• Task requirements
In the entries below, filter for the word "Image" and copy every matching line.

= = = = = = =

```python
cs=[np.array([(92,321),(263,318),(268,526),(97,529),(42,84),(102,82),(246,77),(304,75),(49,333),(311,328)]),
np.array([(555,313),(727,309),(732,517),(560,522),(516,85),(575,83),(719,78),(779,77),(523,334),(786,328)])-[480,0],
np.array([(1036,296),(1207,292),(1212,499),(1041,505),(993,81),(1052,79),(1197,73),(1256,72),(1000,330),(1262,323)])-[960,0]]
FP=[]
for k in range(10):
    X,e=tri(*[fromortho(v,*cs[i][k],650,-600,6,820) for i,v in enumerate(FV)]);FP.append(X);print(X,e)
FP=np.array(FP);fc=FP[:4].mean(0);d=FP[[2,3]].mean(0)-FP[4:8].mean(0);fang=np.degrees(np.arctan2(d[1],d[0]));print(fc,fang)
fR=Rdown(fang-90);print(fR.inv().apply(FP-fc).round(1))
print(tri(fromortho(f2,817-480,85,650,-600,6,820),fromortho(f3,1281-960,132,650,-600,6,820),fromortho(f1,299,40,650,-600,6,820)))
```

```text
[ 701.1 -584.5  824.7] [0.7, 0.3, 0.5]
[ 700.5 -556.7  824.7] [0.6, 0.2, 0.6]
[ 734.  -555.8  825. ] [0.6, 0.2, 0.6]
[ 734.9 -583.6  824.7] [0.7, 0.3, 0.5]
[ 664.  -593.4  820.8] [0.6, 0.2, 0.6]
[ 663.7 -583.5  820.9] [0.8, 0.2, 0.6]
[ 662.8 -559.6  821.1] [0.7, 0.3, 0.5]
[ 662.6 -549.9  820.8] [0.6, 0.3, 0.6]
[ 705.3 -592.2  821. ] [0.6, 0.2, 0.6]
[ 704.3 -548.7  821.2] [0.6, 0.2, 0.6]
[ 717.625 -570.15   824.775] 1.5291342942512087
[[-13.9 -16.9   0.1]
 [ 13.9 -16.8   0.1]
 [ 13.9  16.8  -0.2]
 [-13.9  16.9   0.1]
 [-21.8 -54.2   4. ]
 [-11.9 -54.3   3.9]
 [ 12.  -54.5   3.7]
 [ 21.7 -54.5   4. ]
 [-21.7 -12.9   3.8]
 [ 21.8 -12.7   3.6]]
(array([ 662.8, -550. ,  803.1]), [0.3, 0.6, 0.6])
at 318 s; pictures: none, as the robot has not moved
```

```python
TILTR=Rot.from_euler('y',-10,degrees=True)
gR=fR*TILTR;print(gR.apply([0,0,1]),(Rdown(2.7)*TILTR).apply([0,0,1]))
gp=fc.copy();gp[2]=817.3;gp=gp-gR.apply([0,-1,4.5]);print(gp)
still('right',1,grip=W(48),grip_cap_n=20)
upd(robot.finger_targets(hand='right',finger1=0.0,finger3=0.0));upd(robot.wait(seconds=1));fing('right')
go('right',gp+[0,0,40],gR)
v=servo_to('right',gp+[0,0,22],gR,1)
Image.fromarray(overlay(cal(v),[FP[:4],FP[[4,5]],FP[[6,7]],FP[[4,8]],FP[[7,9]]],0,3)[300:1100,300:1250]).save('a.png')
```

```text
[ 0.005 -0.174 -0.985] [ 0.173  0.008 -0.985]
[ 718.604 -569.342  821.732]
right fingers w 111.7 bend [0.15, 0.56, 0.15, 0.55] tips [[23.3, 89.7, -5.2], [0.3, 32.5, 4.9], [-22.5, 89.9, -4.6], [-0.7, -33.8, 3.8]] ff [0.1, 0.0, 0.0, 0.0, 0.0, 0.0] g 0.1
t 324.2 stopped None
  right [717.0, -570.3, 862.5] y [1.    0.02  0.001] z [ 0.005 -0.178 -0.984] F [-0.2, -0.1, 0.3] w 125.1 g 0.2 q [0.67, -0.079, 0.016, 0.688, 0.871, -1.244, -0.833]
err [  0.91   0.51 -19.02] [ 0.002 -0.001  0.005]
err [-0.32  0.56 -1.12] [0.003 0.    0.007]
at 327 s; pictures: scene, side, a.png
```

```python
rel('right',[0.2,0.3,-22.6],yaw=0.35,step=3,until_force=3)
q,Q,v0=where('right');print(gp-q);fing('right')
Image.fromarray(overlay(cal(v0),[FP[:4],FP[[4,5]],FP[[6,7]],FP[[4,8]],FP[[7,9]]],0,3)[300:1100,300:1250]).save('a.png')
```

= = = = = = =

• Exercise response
Image.fromarray(overlay(cal(v),[FP[:4],FP[[4,5]],FP[[6,7]],FP[[4,8]],FP[[7,9]]],0,3)[300:1100,300:1250]).save('a.png')
Image.fromarray(overlay(cal(v0),[FP[:4],FP[[4,5]],FP[[6,7]],FP[[4,8]],FP[[7,9]]],0,3)[300:1100,300:1250]).save('a.png')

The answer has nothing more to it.